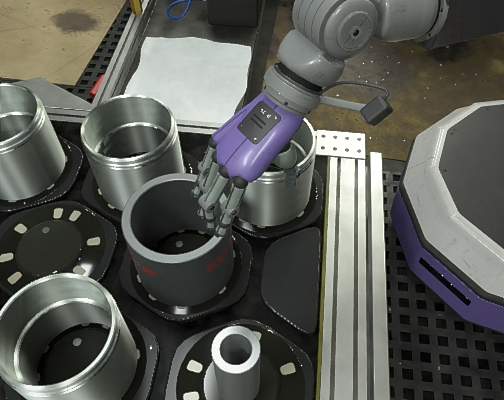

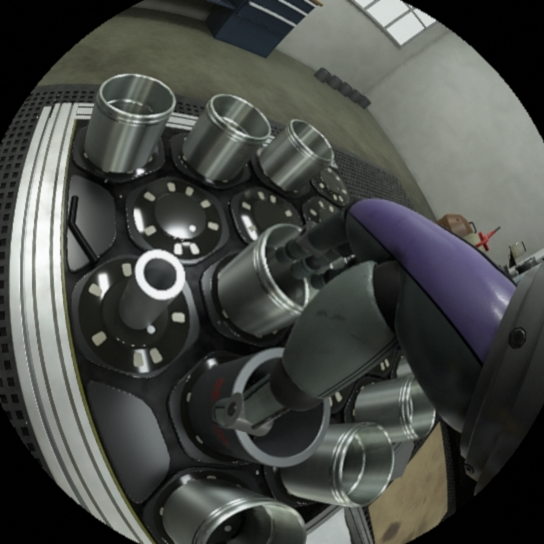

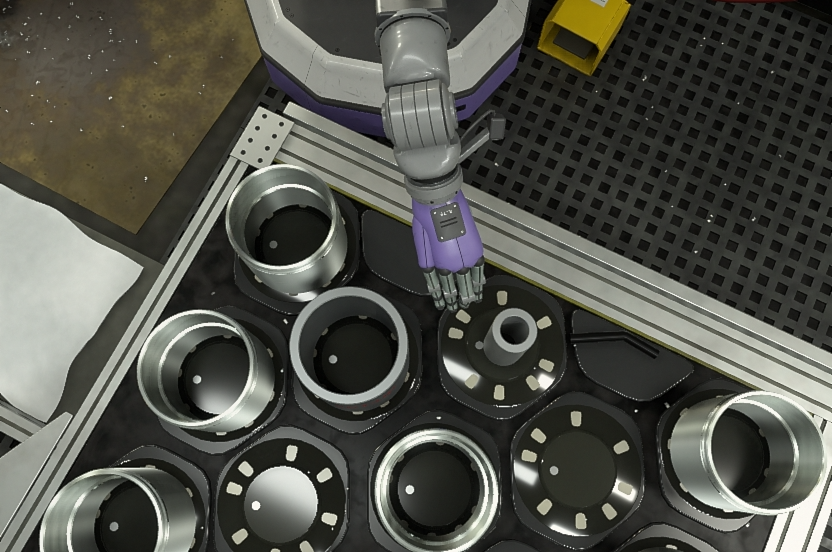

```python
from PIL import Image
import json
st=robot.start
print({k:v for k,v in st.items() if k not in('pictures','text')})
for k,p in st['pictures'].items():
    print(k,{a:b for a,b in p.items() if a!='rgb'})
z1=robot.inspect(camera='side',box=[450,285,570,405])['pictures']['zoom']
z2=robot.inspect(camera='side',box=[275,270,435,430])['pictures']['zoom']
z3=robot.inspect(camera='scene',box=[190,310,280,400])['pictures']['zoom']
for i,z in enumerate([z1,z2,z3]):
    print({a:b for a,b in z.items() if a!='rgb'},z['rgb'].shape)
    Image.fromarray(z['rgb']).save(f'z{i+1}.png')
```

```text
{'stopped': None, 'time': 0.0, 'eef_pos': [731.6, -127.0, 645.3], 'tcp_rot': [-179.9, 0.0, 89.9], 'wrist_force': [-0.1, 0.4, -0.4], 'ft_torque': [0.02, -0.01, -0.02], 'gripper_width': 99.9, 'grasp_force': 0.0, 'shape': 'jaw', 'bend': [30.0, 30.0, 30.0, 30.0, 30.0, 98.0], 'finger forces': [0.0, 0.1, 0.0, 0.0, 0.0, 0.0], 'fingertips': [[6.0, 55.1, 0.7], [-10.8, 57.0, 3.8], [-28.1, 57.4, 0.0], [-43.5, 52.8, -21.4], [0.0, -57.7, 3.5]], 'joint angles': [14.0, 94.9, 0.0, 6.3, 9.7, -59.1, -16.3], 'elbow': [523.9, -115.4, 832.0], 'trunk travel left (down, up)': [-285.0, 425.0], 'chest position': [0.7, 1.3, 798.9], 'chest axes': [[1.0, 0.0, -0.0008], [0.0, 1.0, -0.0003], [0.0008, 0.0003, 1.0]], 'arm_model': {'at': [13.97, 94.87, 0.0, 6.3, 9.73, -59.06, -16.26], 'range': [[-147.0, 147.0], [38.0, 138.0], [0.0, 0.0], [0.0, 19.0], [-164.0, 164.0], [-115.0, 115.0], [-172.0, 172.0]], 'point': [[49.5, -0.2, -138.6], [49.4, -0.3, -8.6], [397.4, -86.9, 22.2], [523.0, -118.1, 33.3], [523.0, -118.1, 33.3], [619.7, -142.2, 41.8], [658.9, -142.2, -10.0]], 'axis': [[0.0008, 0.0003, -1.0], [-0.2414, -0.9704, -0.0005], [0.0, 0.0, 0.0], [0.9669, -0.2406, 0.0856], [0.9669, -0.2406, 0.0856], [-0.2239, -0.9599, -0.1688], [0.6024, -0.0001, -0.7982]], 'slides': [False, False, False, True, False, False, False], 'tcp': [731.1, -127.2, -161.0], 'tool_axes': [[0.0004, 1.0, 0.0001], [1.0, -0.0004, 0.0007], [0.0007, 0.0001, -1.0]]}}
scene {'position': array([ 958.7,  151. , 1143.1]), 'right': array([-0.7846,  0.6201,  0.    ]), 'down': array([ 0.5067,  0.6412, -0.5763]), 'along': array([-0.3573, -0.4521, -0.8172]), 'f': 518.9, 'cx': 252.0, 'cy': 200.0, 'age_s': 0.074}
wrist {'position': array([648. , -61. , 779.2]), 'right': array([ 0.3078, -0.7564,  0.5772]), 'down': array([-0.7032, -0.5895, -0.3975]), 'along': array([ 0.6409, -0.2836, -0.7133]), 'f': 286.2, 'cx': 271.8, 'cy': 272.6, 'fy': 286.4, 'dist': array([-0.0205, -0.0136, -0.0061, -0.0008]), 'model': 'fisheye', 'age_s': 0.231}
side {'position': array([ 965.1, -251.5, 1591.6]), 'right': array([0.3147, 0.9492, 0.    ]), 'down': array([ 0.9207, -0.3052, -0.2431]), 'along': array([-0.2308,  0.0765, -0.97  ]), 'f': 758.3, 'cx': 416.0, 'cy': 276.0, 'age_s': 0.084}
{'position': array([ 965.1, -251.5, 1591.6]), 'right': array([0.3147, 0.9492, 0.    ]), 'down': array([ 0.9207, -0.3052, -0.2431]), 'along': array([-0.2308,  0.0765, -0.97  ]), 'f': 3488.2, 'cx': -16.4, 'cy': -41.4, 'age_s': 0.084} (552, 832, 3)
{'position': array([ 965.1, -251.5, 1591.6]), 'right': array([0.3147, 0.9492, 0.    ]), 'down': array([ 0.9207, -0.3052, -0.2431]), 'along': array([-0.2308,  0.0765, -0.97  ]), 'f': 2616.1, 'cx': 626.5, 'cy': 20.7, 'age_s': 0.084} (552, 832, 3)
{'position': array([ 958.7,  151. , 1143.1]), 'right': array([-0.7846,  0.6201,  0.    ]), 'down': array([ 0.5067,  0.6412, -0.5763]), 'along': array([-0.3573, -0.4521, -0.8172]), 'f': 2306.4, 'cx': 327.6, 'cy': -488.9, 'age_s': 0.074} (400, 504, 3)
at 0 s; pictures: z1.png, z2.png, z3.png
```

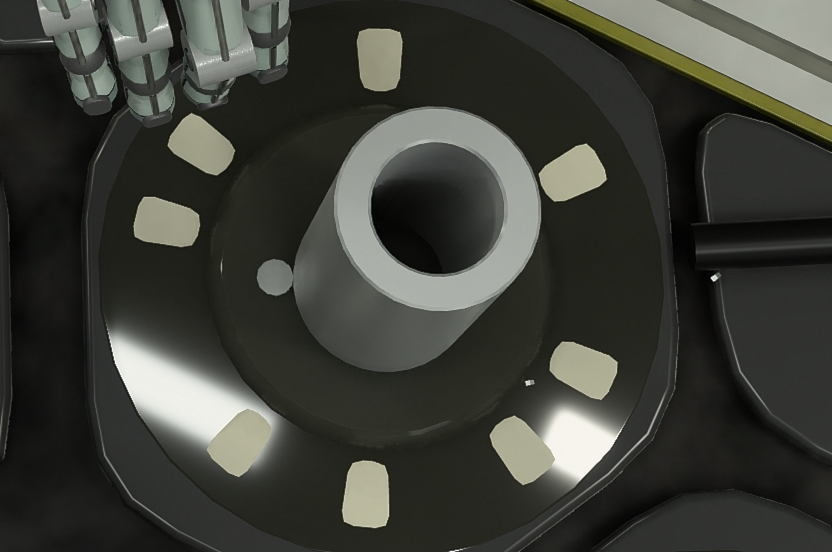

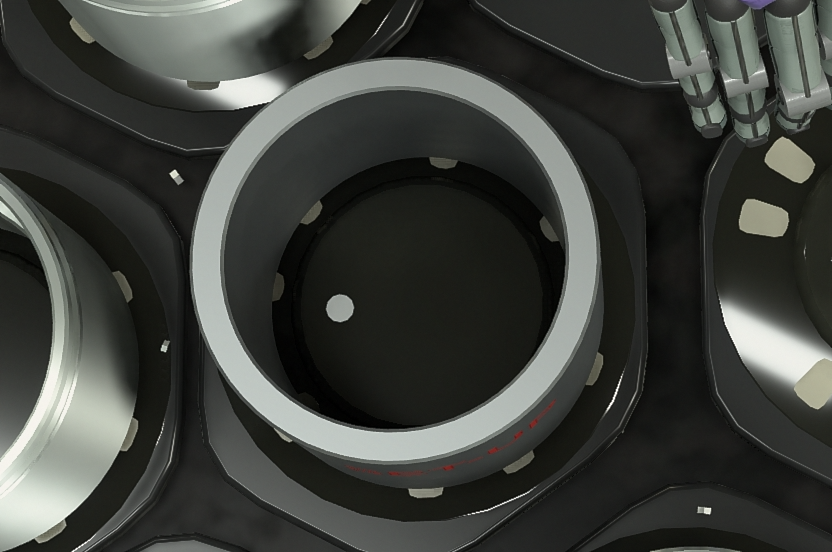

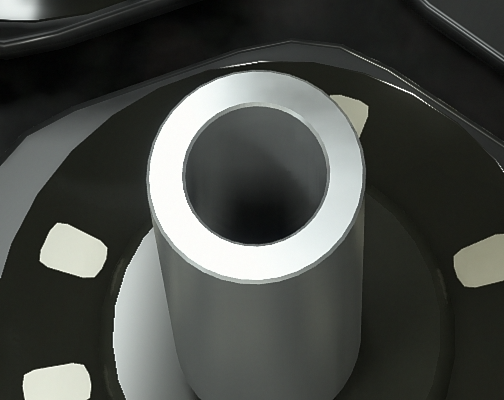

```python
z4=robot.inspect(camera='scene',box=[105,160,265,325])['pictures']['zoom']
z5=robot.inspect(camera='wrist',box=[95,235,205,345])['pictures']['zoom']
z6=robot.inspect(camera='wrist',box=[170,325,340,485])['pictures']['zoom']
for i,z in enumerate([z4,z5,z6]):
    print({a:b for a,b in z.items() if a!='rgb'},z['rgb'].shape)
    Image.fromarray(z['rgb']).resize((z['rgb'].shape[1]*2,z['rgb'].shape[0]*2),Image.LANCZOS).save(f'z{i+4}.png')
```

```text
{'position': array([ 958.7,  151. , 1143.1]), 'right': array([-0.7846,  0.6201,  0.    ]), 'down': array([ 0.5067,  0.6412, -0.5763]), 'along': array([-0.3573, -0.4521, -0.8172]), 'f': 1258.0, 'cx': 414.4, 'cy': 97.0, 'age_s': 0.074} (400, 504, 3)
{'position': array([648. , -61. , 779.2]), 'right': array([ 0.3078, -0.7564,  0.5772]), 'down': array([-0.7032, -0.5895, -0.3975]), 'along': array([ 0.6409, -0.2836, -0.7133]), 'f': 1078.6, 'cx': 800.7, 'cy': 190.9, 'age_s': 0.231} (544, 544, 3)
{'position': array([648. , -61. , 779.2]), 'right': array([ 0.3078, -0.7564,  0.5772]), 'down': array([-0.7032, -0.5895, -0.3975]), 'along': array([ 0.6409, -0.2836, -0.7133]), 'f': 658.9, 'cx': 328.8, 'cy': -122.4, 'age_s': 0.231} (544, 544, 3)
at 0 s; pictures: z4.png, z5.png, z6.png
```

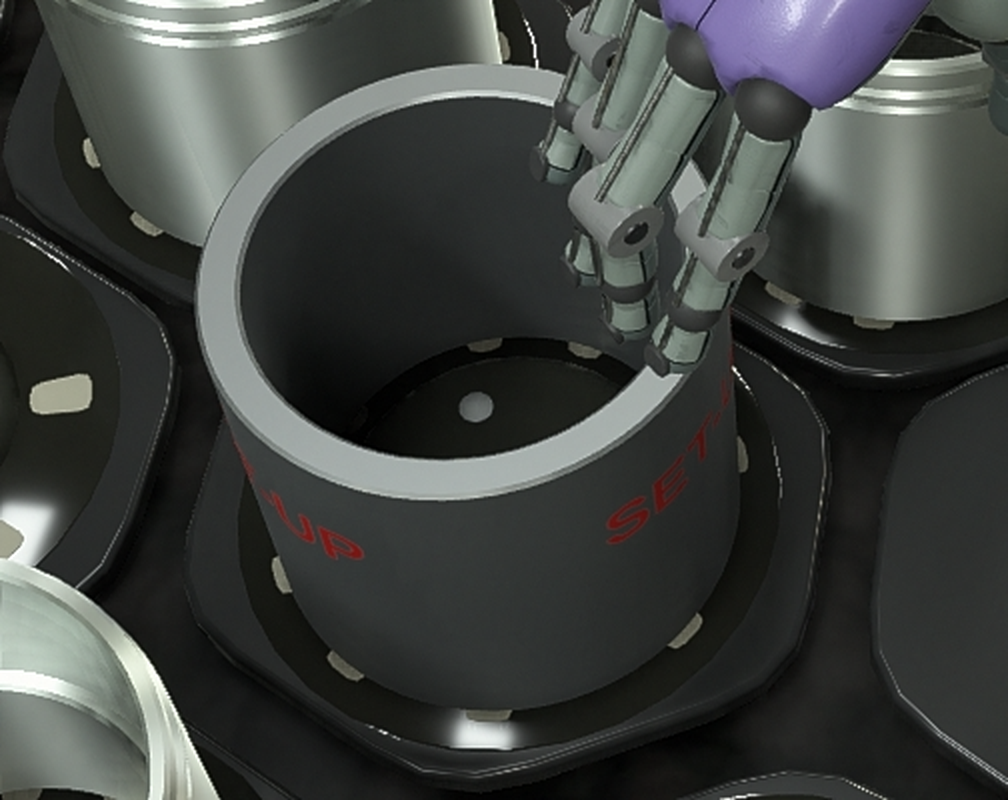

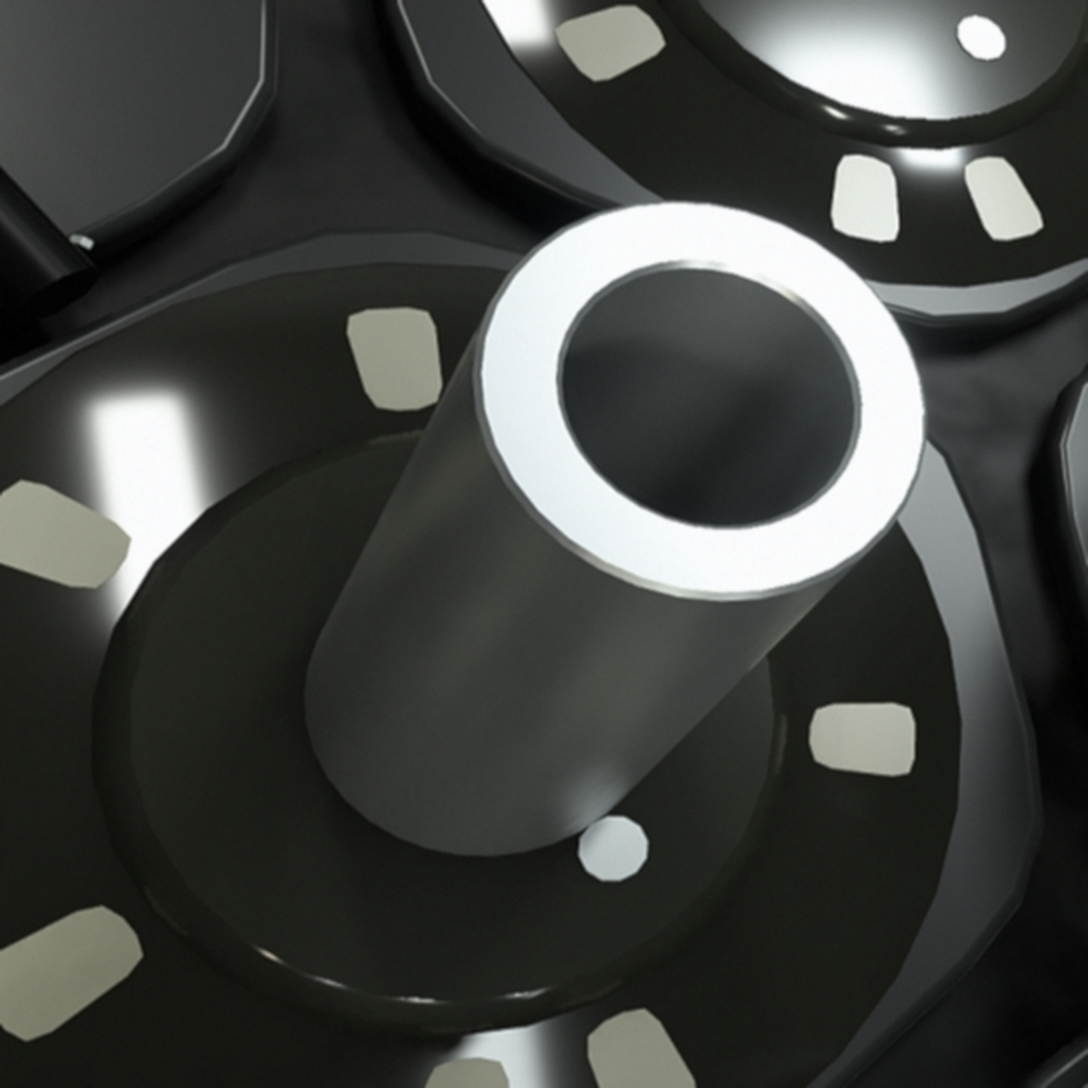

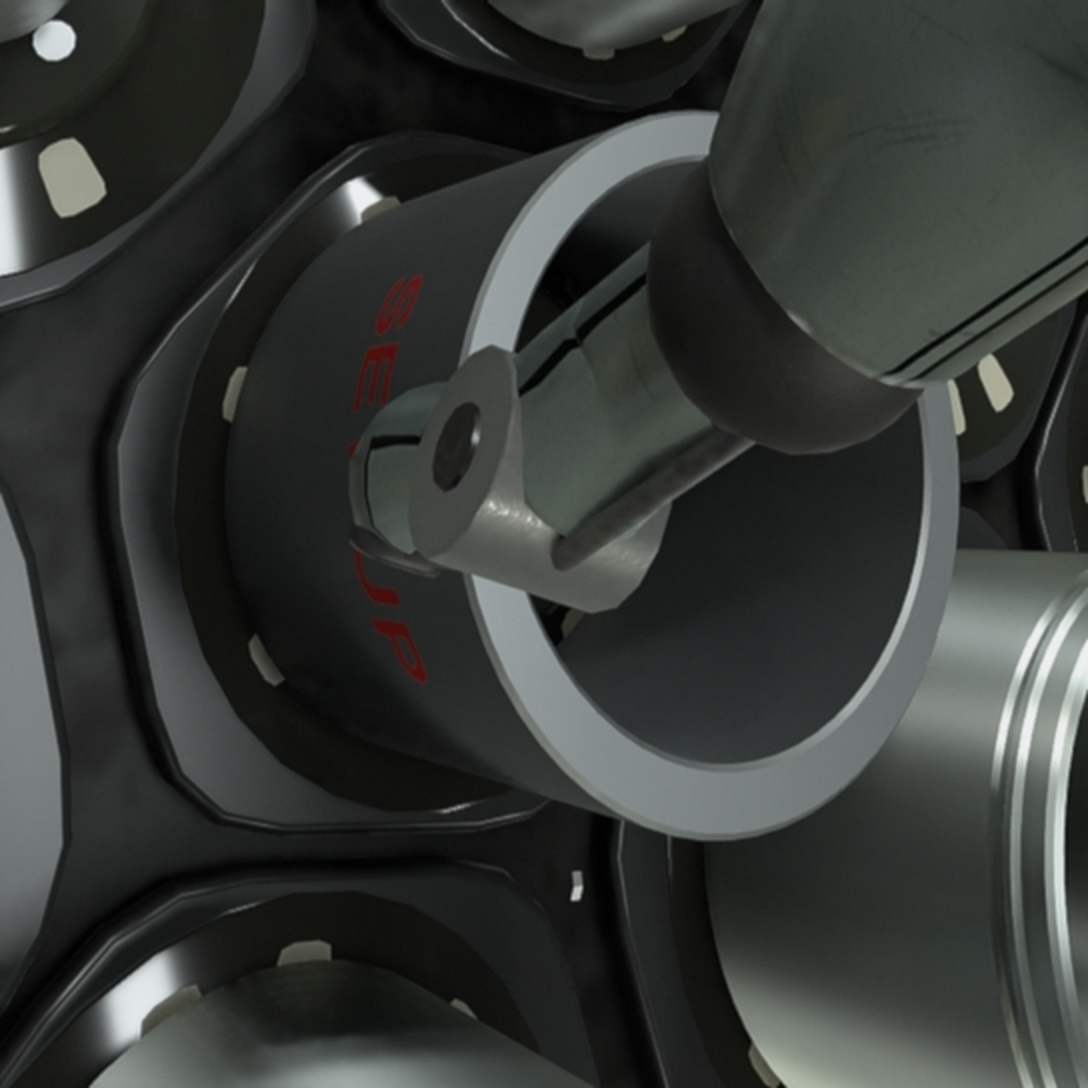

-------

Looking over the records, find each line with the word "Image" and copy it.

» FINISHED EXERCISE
from PIL import Image
    Image.fromarray(z['rgb']).save(f'z{i+1}.png')
    Image.fromarray(z['rgb']).resize((z['rgb'].shape[1]*2,z['rgb'].shape[0]*2),Image.LANCZOS).save(f'z{i+4}.png')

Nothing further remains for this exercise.